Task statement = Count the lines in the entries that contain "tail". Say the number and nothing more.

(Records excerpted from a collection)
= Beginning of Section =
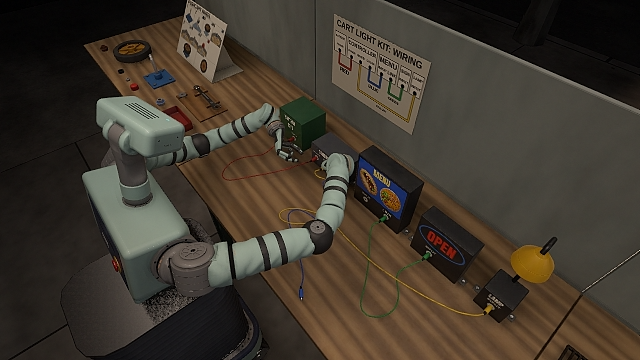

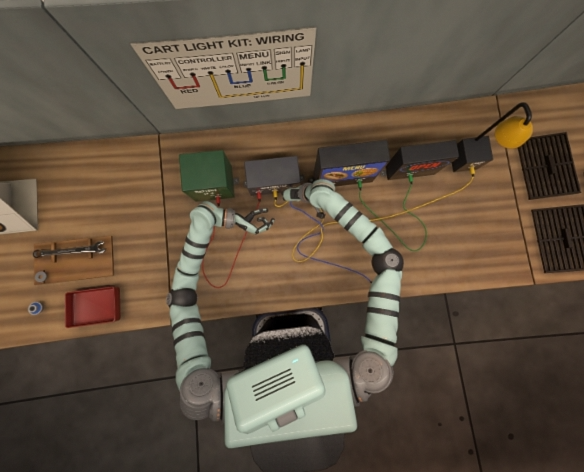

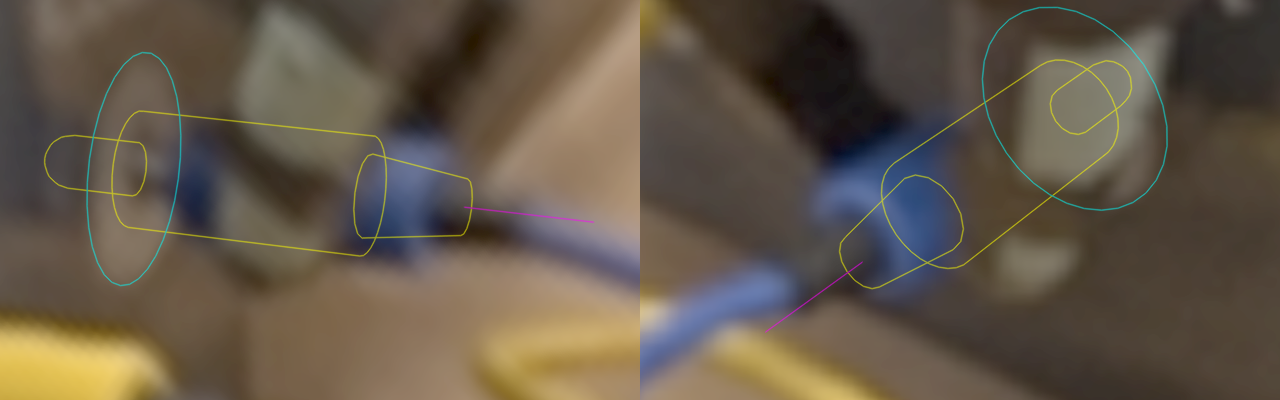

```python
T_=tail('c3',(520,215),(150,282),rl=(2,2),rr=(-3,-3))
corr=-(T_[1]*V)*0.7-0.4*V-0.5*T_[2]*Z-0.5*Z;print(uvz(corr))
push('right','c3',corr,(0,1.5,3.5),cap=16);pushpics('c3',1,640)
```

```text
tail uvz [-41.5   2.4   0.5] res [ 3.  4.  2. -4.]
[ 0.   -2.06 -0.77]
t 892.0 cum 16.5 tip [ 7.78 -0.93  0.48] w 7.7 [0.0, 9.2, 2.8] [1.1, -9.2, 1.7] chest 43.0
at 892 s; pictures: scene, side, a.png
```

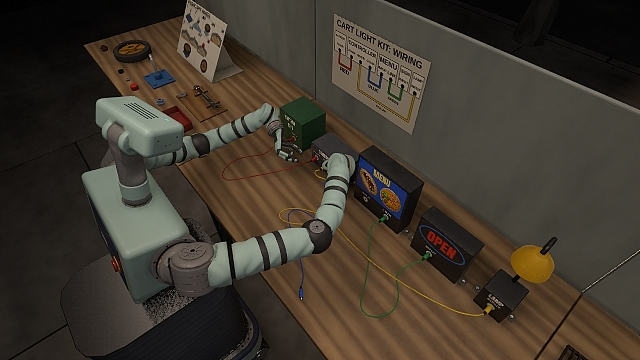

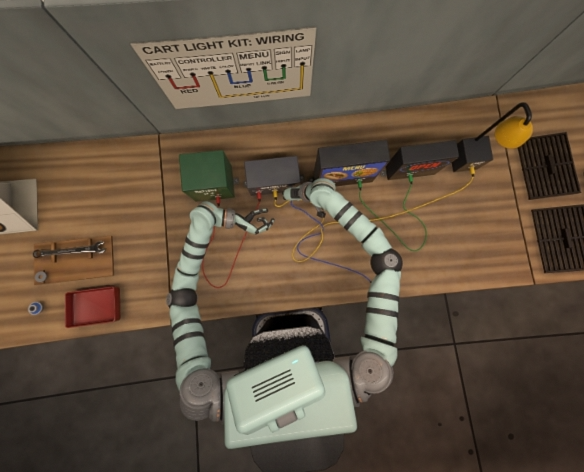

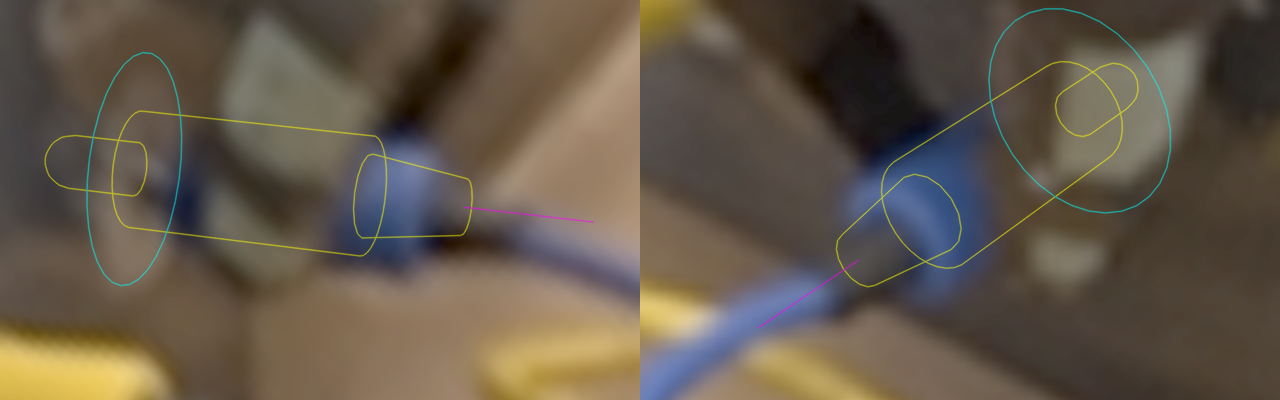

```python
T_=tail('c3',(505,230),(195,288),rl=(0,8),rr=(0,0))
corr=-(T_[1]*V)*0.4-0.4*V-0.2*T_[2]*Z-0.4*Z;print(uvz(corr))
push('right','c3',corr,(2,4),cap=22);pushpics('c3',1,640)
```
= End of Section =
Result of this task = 3